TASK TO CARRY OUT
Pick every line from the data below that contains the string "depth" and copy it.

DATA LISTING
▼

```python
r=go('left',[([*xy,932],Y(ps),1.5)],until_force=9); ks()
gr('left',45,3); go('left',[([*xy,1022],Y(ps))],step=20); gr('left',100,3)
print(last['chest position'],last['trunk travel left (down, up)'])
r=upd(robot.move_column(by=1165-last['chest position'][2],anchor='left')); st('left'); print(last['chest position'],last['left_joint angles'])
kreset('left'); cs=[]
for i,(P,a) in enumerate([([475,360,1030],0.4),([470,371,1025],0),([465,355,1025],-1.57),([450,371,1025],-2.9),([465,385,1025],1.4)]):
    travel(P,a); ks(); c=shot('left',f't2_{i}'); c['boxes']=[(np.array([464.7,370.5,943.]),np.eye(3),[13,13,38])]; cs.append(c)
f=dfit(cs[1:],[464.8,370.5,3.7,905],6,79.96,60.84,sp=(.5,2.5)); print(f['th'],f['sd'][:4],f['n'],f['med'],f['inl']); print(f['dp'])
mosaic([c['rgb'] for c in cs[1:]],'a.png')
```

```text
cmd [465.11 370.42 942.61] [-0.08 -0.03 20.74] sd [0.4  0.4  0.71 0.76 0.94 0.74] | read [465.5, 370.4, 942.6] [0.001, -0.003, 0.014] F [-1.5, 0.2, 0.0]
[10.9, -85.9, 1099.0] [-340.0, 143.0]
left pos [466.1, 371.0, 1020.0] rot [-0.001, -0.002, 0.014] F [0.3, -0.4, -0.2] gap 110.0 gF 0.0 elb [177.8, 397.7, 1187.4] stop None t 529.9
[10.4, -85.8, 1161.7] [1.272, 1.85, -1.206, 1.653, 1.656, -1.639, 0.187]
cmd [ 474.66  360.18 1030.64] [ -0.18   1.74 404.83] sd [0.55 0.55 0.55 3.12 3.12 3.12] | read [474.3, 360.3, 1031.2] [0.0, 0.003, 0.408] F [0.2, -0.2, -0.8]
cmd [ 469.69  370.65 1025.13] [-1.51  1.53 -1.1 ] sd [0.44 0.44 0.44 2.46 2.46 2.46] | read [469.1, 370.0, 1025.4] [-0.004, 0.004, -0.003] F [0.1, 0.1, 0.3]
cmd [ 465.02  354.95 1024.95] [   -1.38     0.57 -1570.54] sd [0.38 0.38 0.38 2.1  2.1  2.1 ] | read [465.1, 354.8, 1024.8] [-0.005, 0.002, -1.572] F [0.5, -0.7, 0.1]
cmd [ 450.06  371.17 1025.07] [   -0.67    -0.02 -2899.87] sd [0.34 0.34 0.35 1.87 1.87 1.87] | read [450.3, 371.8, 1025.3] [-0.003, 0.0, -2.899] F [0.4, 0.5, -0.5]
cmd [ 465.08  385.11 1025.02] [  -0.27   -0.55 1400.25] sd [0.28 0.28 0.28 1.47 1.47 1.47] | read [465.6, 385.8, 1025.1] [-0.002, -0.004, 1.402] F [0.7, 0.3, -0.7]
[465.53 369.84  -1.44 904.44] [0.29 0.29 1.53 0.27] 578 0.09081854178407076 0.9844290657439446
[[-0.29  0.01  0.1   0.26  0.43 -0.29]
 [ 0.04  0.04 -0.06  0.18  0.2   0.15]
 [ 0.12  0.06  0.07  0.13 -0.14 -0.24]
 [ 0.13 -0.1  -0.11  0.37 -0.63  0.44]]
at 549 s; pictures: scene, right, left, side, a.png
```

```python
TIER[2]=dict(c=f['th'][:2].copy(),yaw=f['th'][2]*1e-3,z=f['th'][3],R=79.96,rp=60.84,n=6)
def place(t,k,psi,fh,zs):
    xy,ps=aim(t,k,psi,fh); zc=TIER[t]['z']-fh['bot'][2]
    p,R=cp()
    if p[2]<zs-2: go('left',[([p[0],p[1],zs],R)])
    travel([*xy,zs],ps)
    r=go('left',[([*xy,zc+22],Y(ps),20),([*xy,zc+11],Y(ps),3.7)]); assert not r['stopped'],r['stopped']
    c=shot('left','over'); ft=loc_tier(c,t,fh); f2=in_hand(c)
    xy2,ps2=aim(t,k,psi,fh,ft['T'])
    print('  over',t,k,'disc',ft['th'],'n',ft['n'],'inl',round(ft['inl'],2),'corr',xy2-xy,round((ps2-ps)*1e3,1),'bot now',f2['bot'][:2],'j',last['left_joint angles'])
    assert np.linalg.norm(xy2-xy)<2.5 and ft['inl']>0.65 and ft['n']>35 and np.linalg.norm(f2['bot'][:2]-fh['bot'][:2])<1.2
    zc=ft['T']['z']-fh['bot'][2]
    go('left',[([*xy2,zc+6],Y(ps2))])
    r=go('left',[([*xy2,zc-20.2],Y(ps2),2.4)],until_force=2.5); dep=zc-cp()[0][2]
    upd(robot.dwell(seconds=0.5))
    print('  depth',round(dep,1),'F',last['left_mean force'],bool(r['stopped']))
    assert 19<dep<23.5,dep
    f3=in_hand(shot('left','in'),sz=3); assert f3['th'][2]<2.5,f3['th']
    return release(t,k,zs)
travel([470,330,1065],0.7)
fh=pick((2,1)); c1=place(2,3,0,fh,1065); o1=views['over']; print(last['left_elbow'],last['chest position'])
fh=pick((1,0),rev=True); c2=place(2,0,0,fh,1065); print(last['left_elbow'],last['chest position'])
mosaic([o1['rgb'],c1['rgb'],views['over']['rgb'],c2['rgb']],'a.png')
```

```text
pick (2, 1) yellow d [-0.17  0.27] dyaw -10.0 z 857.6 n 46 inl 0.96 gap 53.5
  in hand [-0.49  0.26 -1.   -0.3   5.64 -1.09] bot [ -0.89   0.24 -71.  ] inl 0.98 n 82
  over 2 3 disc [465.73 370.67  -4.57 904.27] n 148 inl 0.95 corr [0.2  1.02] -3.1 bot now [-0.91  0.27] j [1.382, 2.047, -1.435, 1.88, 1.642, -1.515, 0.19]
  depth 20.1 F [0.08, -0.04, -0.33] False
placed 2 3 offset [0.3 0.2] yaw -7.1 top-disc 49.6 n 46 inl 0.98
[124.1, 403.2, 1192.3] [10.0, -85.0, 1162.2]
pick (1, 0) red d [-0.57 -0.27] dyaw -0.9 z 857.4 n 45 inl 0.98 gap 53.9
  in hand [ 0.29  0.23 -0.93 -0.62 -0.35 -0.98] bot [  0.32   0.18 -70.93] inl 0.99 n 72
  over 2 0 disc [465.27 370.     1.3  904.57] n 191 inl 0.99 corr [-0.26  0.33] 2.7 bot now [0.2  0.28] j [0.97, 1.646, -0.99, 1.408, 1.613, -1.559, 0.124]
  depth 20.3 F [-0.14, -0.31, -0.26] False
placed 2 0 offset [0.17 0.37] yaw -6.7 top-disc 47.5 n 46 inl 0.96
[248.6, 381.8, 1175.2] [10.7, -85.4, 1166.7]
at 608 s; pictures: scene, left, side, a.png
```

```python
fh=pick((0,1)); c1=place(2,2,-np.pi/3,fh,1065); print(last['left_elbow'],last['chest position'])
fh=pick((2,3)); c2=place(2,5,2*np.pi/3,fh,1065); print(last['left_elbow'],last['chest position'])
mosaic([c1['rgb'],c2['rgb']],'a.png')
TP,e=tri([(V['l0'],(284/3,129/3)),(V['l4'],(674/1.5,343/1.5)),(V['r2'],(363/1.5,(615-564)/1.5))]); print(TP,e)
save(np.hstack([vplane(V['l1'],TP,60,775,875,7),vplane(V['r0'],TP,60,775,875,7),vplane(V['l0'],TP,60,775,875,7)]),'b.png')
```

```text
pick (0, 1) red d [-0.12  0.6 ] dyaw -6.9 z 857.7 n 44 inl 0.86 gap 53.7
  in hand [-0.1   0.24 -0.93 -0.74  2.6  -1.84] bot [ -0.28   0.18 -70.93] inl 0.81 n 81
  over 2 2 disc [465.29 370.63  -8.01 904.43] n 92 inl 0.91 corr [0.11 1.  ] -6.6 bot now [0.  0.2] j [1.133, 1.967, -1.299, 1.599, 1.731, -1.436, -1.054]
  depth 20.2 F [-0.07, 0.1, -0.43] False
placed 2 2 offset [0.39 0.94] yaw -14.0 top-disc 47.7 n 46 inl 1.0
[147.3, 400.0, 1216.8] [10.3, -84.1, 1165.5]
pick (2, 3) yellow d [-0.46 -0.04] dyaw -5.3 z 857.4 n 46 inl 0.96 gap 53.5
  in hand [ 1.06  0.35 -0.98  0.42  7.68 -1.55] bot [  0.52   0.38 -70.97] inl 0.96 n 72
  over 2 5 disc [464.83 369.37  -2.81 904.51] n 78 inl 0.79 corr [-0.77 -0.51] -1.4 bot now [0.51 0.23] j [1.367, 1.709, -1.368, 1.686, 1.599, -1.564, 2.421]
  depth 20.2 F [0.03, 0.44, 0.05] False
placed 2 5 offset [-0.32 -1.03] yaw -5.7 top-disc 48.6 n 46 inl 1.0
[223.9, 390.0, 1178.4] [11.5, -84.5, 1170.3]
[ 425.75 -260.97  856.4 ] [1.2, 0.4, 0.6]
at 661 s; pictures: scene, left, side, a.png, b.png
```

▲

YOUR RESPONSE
    print('  depth',round(dep,1),'F',last['left_mean force'],bool(r['stopped']))
  depth 20.1 F [0.08, -0.04, -0.33] False
  depth 20.3 F [-0.14, -0.31, -0.26] False
  depth 20.2 F [-0.07, 0.1, -0.43] False
  depth 20.2 F [0.03, 0.44, 0.05] False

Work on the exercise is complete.